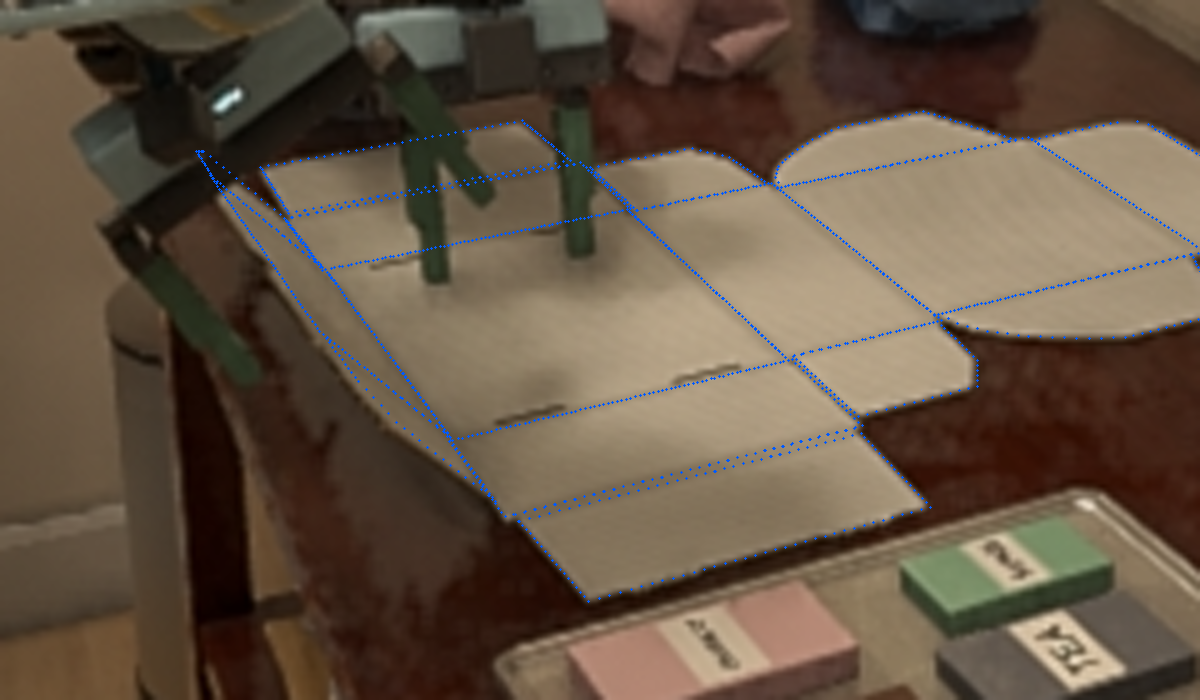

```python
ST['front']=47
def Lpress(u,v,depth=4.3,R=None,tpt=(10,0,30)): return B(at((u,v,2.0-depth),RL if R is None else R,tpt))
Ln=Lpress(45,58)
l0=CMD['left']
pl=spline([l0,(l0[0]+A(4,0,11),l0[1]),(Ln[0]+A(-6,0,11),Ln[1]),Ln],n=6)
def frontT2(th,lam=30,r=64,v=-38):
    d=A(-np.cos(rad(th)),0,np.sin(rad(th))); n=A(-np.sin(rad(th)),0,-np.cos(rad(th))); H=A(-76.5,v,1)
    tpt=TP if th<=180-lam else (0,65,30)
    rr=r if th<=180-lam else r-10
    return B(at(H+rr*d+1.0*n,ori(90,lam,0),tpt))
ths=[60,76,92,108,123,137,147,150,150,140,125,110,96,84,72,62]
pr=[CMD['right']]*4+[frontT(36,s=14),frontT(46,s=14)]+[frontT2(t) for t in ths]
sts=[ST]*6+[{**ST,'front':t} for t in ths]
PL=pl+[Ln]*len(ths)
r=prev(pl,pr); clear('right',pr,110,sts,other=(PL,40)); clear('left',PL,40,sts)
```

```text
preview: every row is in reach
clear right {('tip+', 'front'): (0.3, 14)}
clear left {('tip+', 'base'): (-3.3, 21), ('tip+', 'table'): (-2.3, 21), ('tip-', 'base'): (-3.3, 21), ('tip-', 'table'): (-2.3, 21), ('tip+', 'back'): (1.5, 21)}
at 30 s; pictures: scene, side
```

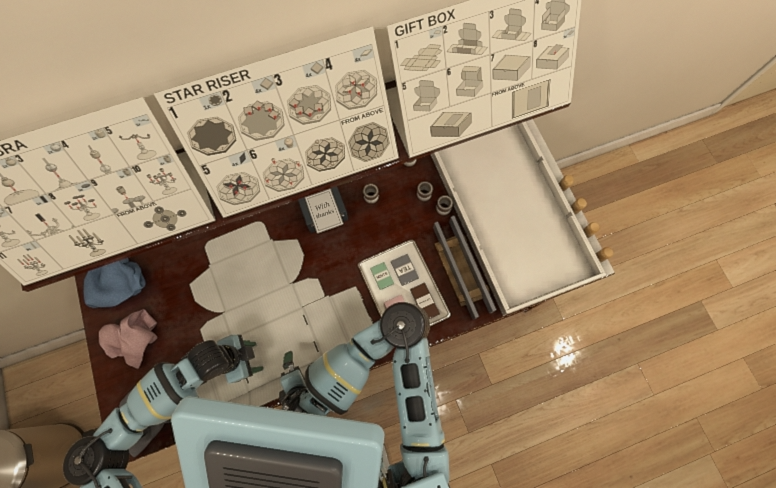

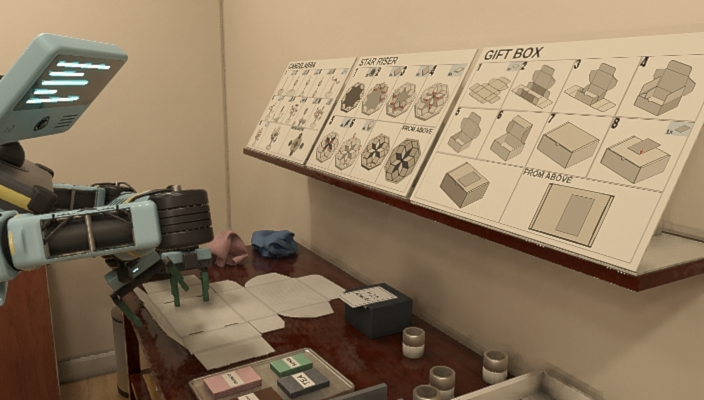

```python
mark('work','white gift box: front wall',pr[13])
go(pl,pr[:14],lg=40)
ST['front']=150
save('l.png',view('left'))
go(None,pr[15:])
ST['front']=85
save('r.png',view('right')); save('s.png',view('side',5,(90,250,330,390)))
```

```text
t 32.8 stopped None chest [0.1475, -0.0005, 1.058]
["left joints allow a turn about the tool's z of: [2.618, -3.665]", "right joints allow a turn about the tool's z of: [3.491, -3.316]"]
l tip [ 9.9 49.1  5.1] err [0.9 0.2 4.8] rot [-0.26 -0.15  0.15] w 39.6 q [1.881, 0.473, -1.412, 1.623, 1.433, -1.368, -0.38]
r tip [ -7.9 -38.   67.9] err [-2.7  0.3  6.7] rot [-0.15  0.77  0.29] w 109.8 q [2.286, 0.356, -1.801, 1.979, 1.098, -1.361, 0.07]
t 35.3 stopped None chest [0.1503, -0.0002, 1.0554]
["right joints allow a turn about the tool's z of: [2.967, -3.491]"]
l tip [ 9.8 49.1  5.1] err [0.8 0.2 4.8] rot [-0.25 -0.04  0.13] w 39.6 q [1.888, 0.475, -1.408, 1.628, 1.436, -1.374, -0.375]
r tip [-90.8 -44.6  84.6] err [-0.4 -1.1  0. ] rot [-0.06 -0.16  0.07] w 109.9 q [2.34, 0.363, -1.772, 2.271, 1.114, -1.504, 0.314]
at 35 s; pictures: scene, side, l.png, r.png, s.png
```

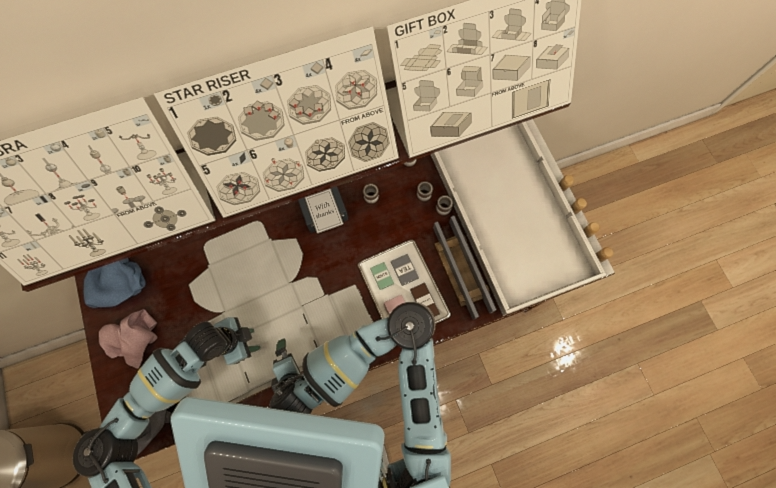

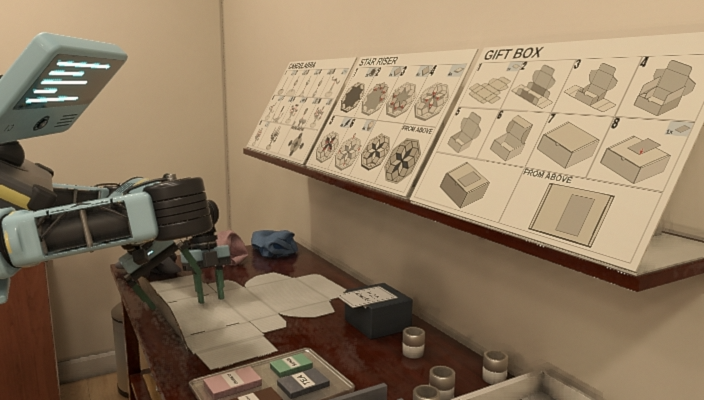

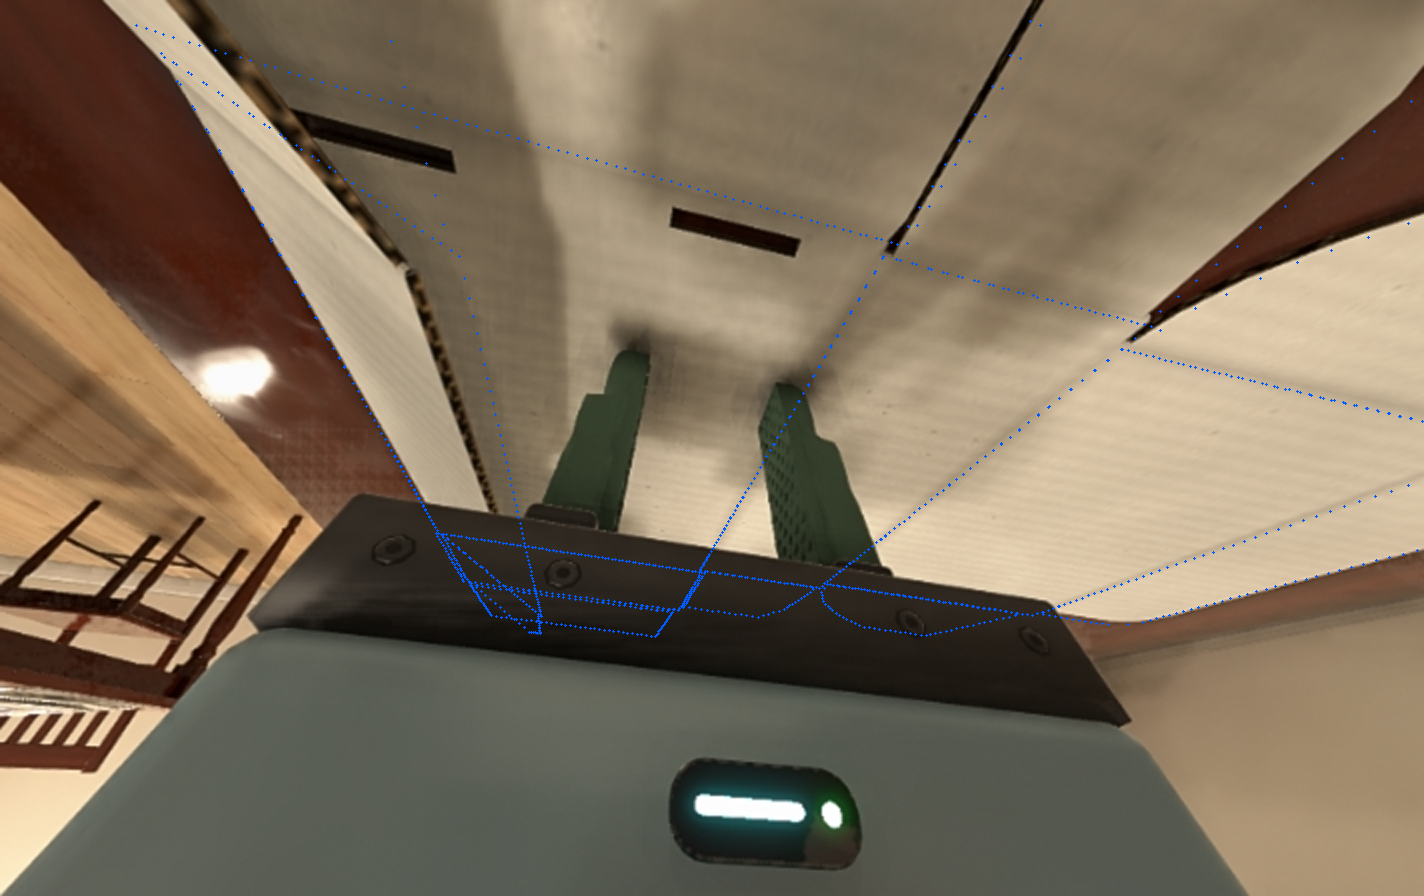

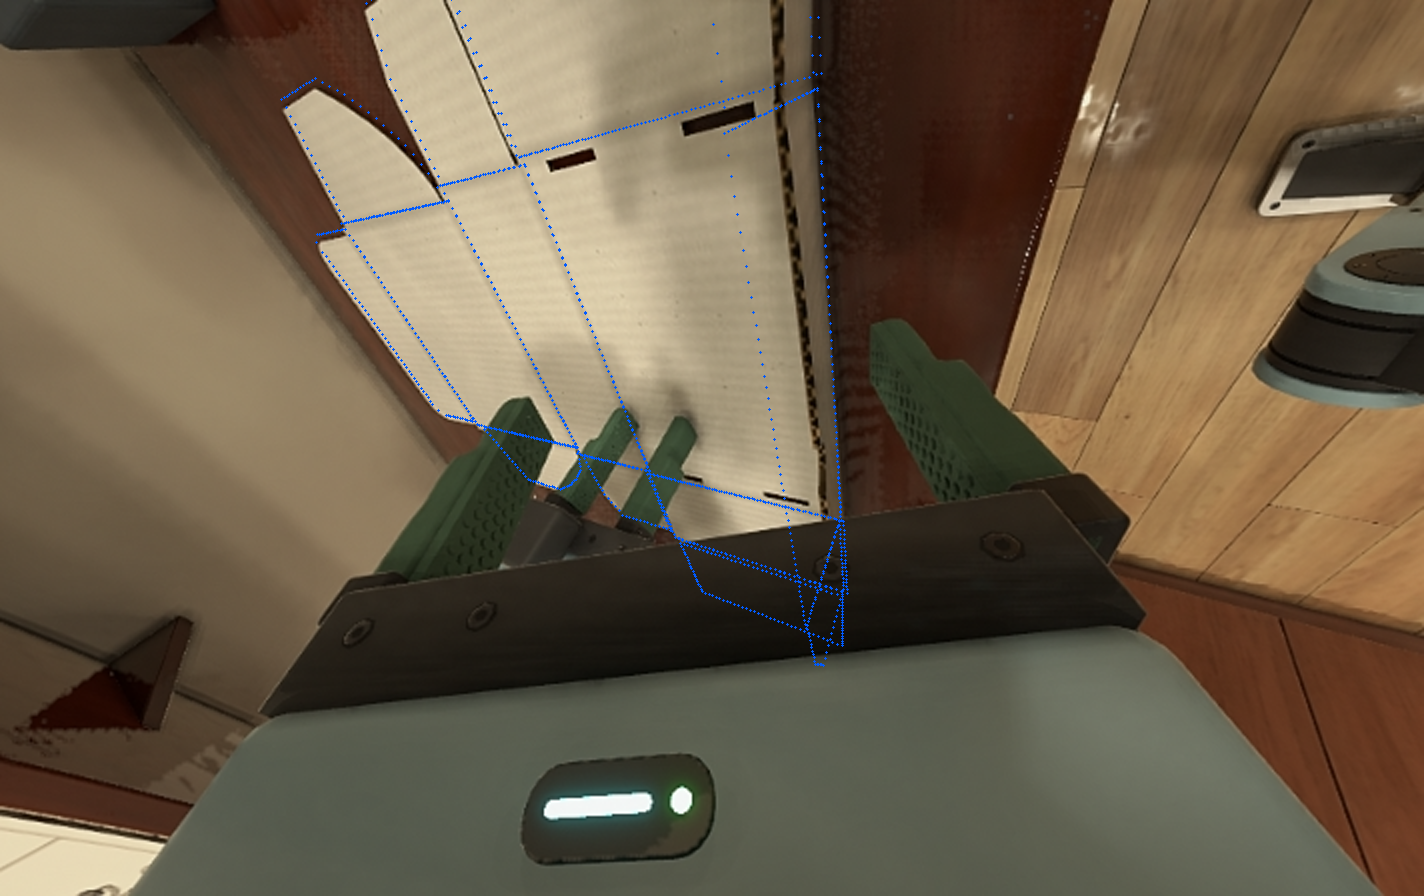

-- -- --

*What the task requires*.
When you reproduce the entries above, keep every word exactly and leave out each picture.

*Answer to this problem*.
```python
ST['front']=47
def Lpress(u,v,depth=4.3,R=None,tpt=(10,0,30)): return B(at((u,v,2.0-depth),RL if R is None else R,tpt))
Ln=Lpress(45,58)
l0=CMD['left']
pl=spline([l0,(l0[0]+A(4,0,11),l0[1]),(Ln[0]+A(-6,0,11),Ln[1]),Ln],n=6)
def frontT2(th,lam=30,r=64,v=-38):
    d=A(-np.cos(rad(th)),0,np.sin(rad(th))); n=A(-np.sin(rad(th)),0,-np.cos(rad(th))); H=A(-76.5,v,1)
    tpt=TP if th<=180-lam else (0,65,30)
    rr=r if th<=180-lam else r-10
    return B(at(H+rr*d+1.0*n,ori(90,lam,0),tpt))
ths=[60,76,92,108,123,137,147,150,150,140,125,110,96,84,72,62]
pr=[CMD['right']]*4+[frontT(36,s=14),frontT(46,s=14)]+[frontT2(t) for t in ths]
sts=[ST]*6+[{**ST,'front':t} for t in ths]
PL=pl+[Ln]*len(ths)
r=prev(pl,pr); clear('right',pr,110,sts,other=(PL,40)); clear('left',PL,40,sts)
```

```text
preview: every row is in reach
clear right {('tip+', 'front'): (0.3, 14)}
clear left {('tip+', 'base'): (-3.3, 21), ('tip+', 'table'): (-2.3, 21), ('tip-', 'base'): (-3.3, 21), ('tip-', 'table'): (-2.3, 21), ('tip+', 'back'): (1.5, 21)}
at 30 s; pictures: scene, side
```



```python
mark('work','white gift box: front wall',pr[13])
go(pl,pr[:14],lg=40)
ST['front']=150
save('l.png',view('left'))
go(None,pr[15:])
ST['front']=85
save('r.png',view('right')); save('s.png',view('side',5,(90,250,330,390)))
```

```text
t 32.8 stopped None chest [0.1475, -0.0005, 1.058]
["left joints allow a turn about the tool's z of: [2.618, -3.665]", "right joints allow a turn about the tool's z of: [3.491, -3.316]"]
l tip [ 9.9 49.1  5.1] err [0.9 0.2 4.8] rot [-0.26 -0.15  0.15] w 39.6 q [1.881, 0.473, -1.412, 1.623, 1.433, -1.368, -0.38]
r tip [ -7.9 -38.   67.9] err [-2.7  0.3  6.7] rot [-0.15  0.77  0.29] w 109.8 q [2.286, 0.356, -1.801, 1.979, 1.098, -1.361, 0.07]
t 35.3 stopped None chest [0.1503, -0.0002, 1.0554]
["right joints allow a turn about the tool's z of: [2.967, -3.491]"]
l tip [ 9.8 49.1  5.1] err [0.8 0.2 4.8] rot [-0.25 -0.04  0.13] w 39.6 q [1.888, 0.475, -1.408, 1.628, 1.436, -1.374, -0.375]
r tip [-90.8 -44.6  84.6] err [-0.4 -1.1  0. ] rot [-0.06 -0.16  0.07] w 109.9 q [2.34, 0.363, -1.772, 2.271, 1.114, -1.504, 0.314]
at 35 s; pictures: scene, side, l.png, r.png, s.png
```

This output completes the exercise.